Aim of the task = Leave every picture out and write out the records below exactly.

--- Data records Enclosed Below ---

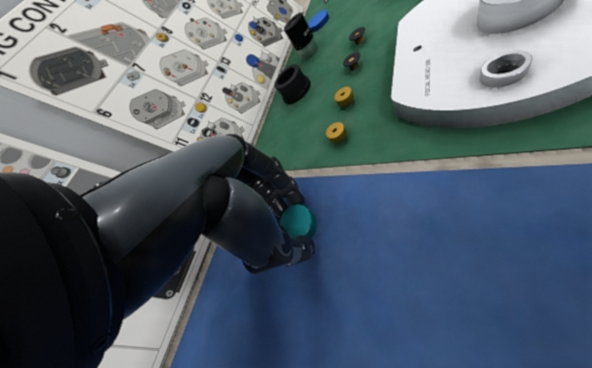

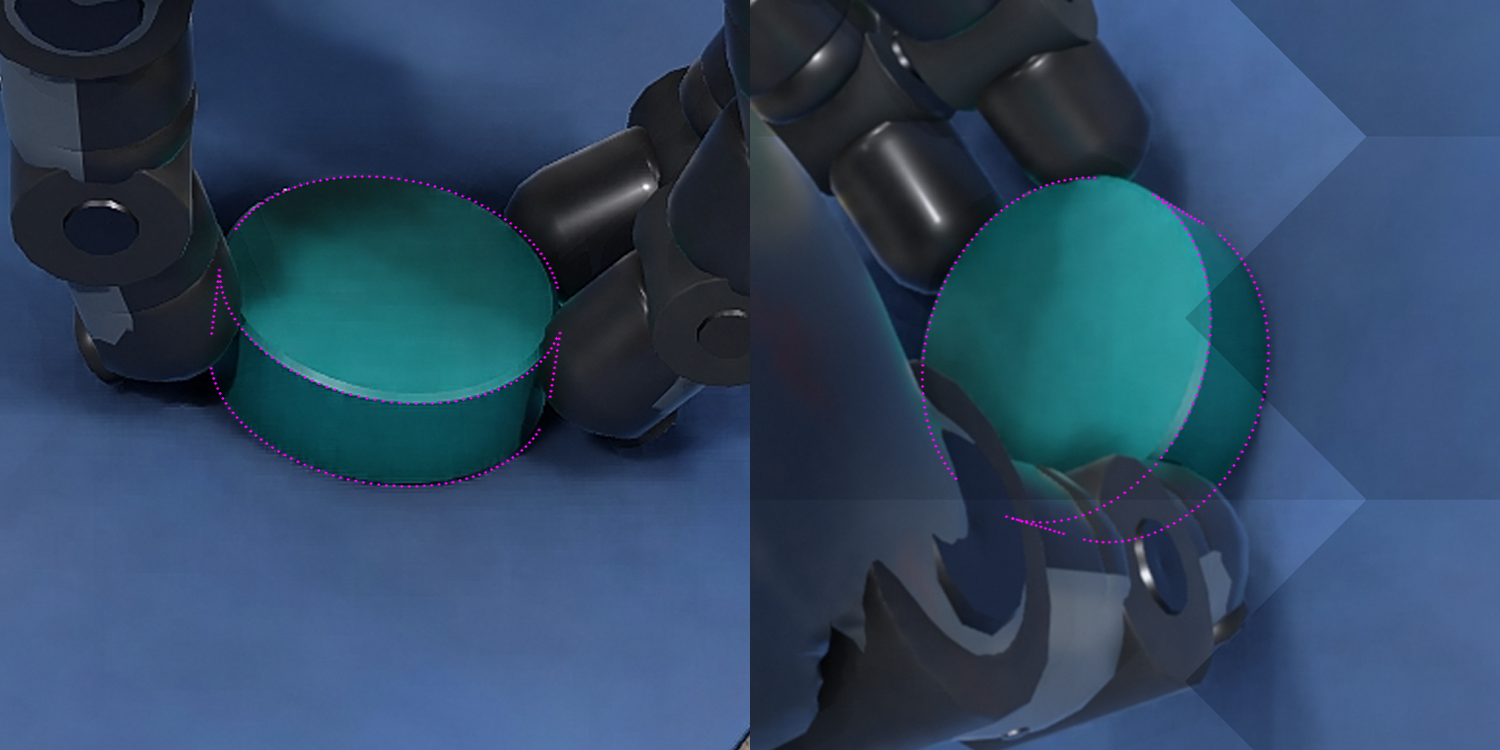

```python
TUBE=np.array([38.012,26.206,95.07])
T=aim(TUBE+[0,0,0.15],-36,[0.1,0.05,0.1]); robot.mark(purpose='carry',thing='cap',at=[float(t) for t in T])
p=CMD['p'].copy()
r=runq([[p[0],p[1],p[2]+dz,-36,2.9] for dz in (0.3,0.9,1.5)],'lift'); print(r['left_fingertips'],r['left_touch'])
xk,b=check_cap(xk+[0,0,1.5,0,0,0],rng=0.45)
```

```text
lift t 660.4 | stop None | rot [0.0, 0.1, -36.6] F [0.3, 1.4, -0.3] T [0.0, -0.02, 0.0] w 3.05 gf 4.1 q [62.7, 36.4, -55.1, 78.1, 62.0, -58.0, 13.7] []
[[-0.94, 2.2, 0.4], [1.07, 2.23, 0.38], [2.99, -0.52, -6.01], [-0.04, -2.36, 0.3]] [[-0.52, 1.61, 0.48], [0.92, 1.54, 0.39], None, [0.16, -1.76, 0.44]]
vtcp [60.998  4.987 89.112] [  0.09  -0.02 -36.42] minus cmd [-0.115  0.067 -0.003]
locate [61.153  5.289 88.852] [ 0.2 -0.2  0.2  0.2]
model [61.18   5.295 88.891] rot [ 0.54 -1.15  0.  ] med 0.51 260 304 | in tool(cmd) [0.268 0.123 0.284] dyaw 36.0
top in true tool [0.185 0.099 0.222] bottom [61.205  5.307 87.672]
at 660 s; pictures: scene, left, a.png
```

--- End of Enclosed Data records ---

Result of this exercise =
```python
TUBE=np.array([38.012,26.206,95.07])
T=aim(TUBE+[0,0,0.15],-36,[0.1,0.05,0.1]); robot.mark(purpose='carry',thing='cap',at=[float(t) for t in T])
p=CMD['p'].copy()
r=runq([[p[0],p[1],p[2]+dz,-36,2.9] for dz in (0.3,0.9,1.5)],'lift'); print(r['left_fingertips'],r['left_touch'])
xk,b=check_cap(xk+[0,0,1.5,0,0,0],rng=0.45)
```

```text
lift t 660.4 | stop None | rot [0.0, 0.1, -36.6] F [0.3, 1.4, -0.3] T [0.0, -0.02, 0.0] w 3.05 gf 4.1 q [62.7, 36.4, -55.1, 78.1, 62.0, -58.0, 13.7] []
[[-0.94, 2.2, 0.4], [1.07, 2.23, 0.38], [2.99, -0.52, -6.01], [-0.04, -2.36, 0.3]] [[-0.52, 1.61, 0.48], [0.92, 1.54, 0.39], None, [0.16, -1.76, 0.44]]
vtcp [60.998  4.987 89.112] [  0.09  -0.02 -36.42] minus cmd [-0.115  0.067 -0.003]
locate [61.153  5.289 88.852] [ 0.2 -0.2  0.2  0.2]
model [61.18   5.295 88.891] rot [ 0.54 -1.15  0.  ] med 0.51 260 304 | in tool(cmd) [0.268 0.123 0.284] dyaw 36.0
top in true tool [0.185 0.099 0.222] bottom [61.205  5.307 87.672]
at 660 s; pictures: scene, left, a.png
```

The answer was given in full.